Гражданин мирно дремал в дежурке. Возникла счастливая мысль запросить, невзирая на поздний час, посольство. По указанию начальника старшина ввёл иностранца в кабинет. Удачно объяснившись на пальцах, показывая на себя, на паспорт, на иностранца, начальник протянул ему телефонную трубку. Тем временем на подносе был внесён скромный ужин, гость галантно раскланялся перед уборщицей, с очаровательной улыбкой поднял стакан с газированной водой за дружбу народов, отпил глоток и стал крутить телефонный диск.

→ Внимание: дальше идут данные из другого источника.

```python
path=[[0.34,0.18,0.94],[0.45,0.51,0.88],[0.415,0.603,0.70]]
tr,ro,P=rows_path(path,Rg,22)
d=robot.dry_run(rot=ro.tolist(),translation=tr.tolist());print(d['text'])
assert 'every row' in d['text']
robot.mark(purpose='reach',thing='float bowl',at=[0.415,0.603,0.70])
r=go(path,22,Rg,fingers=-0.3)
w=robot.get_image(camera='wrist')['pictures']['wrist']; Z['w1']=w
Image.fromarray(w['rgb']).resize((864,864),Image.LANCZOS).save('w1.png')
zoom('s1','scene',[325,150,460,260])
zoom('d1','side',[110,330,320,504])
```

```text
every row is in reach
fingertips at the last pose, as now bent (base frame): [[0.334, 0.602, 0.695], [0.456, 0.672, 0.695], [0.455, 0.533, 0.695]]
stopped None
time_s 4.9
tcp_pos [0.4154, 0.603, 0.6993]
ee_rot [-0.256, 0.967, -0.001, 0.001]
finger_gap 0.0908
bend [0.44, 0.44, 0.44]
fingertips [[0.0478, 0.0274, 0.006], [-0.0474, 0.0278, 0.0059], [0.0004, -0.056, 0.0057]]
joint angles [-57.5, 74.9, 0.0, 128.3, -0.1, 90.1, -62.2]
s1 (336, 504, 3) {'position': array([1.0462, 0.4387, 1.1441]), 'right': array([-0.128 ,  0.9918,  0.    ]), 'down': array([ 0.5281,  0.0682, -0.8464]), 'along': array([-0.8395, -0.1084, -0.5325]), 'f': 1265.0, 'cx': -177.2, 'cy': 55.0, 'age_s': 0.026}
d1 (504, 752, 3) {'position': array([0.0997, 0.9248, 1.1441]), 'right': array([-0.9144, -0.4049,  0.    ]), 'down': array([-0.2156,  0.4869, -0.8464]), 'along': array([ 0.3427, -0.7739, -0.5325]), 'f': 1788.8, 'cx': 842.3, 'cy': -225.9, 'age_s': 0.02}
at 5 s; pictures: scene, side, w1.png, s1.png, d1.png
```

Последующие полтора или два часа гражданин Королевства Зеданг провёл на кушетке в комнате дежурного по станции. Милиционер посапывал в углу. Начальник сидел в своём кабинете, положив голову на стол, и ему представлялось, что он расхаживает по залитому светом вокзалу, на нем белый парадный китель, красная фуражка с крабом и штаны с серебряным кантом. Это был его вокзал, его настоящая жизнь, а тухлая станция ему всего лишь приснилась. Задребезжал телефон, голос с иностранным акцентом сообщил, что ответственные лица находятся в пути.

Зелёная луна сияла на мачте светофора. Тусклый свет побежал по рельсам, послышалось мерное постукивание, из-за дальнего поворота выкатились огни дрезины. Начальник стоял на платформе. Было ли это продолжением его сна? Прибыло только одно ответственное лицо, но зато какое! Военный атташе собственной персоной, с бахромчатыми эполетами, шнурами и лампасами. Он напоминал швейцара к каком-нибудь шикарном отеле. Ко всеобщей радости оказалось, что атташе превосходно владеет русским языком. Он похлопал начальника станции по плечу. Тем временем его соотечественник пробудился и сладко зевал, сидя на кушетке.

Дрезина, как только высокий гость сошёл на платформу, сама собой тронулась и покатила дальше в направлении Голутвина; автоблокировка переключила зелёный сигнал на красный.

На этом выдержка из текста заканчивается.